« La ville toute entière respirait la crainte ; des parents vinrent nombreux chercher leurs enfants internes dans différents établissements d’enseignement ; des familles entières allèrent passer la nuit aux environs » écrit le sous-préfet. On ne doute pas que les usines seront les cibles des bombardiers. Le préfet écrit au secrétariat d’Etat à l’Intérieur que « les ouvriers de l’usine Mors craignent un bombardement et se consultent pour savoir s’ils continueront à travailler dans cet établissement ». Il en va de même pour les 150 ouvrières de l’usine de la Mousse qui fabrique du matériel de camouflage pour la Wehrmacht. Elles se présentent en grand nombre à la visite médicale.

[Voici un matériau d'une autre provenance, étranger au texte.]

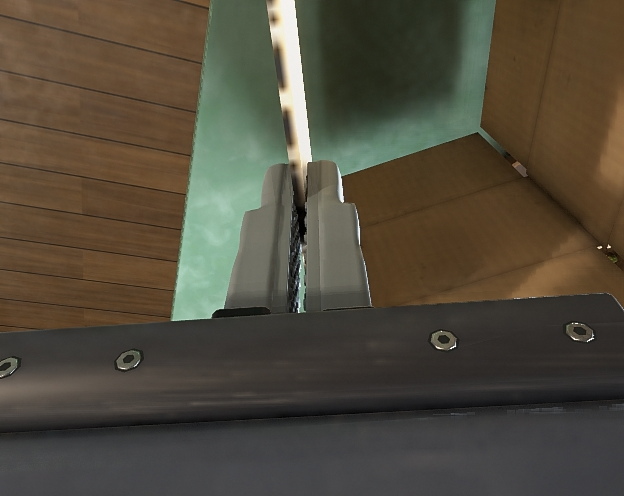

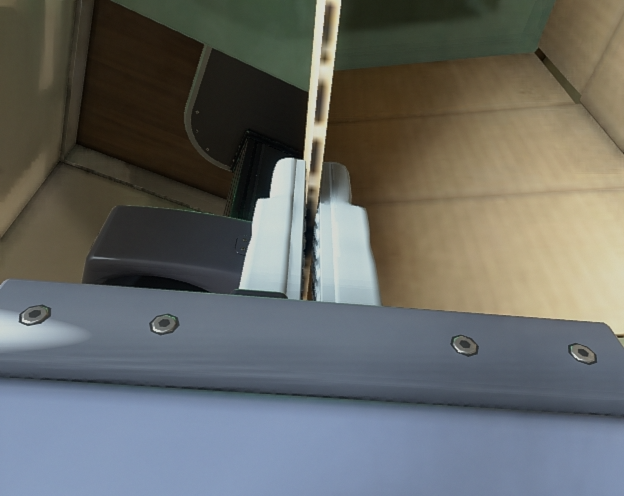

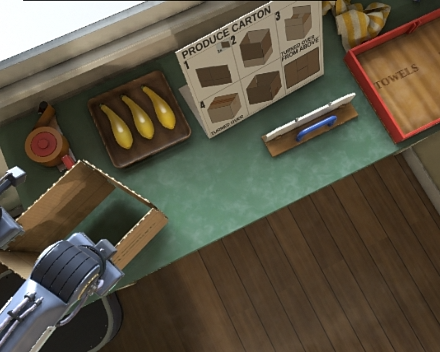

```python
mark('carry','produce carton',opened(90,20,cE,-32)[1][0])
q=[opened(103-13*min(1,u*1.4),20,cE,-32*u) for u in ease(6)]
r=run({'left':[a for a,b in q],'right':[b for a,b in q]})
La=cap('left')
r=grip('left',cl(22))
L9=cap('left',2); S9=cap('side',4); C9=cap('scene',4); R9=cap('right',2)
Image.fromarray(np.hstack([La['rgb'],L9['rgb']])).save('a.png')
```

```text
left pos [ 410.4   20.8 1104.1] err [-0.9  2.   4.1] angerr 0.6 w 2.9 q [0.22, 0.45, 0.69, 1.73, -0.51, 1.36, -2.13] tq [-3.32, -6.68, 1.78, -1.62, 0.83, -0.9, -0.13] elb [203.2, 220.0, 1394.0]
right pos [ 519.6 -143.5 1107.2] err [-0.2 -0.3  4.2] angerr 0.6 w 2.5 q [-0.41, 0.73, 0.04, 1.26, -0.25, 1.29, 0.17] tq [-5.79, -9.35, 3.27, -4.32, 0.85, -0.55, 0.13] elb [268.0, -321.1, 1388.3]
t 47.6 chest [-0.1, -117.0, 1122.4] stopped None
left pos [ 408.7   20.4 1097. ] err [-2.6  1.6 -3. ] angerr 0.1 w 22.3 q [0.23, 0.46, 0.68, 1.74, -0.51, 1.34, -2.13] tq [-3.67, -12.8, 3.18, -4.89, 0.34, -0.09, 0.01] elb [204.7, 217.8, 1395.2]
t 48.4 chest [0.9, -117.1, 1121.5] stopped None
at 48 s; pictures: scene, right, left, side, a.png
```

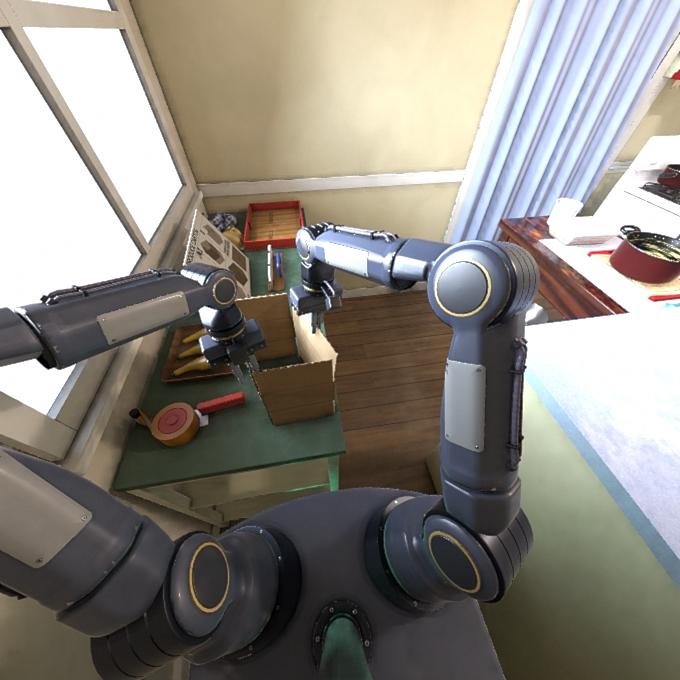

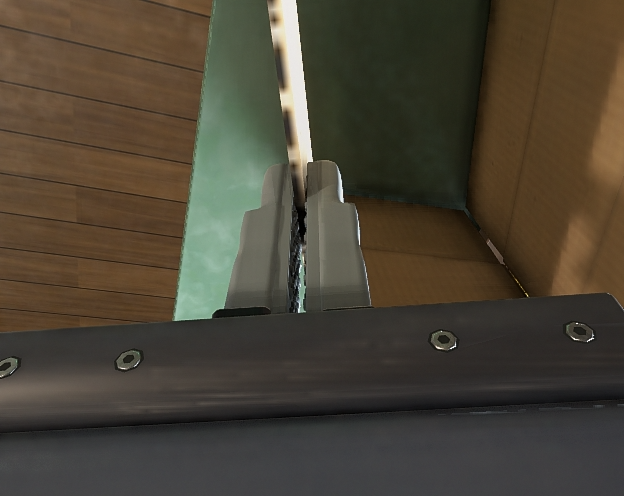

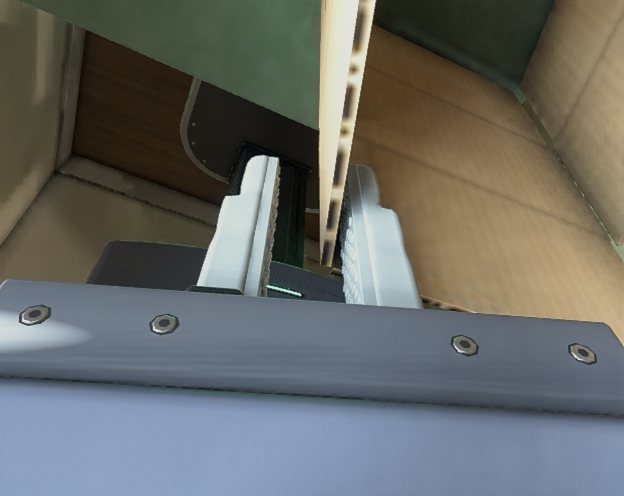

« Il fallut toute l’énergie de certains industriels », admire Stéphane Leuret, pour que l’économie locale ne soit pas paralysée et que l’Allemagne puisse continuer à l’exploiter. Constatant que la moitié des ouvriers ne sont pas venus travailler la veille du jour fatal, la direction de l’usine Mors menace de licencier les ouvriers absents. Le patron de l’usine de la Mousse fait savoir que toute absence sera considérée comme une démission.
La nuit est calme, les bombes ne sèment pas la terreur. Que faut-il penser ? « Les bons Français déplorent et stigmatisent ce geste criminel » affirme Stéphane Leuret. Mais à Champigny, la femme de l’instituteur « déplorant cette odieuse agression, s’est vue répondre par un jeune homme, le fils de la postière, que ça lui était égal de voir frapper les siens et lui-même pourvu que les Anglais triomphent » !
Sources : ADY, 1 W 19 (rapport préfectoral). Michel Henri, Paris Allemand, Saint-Amand, Albin Michel, 1981, 374 p.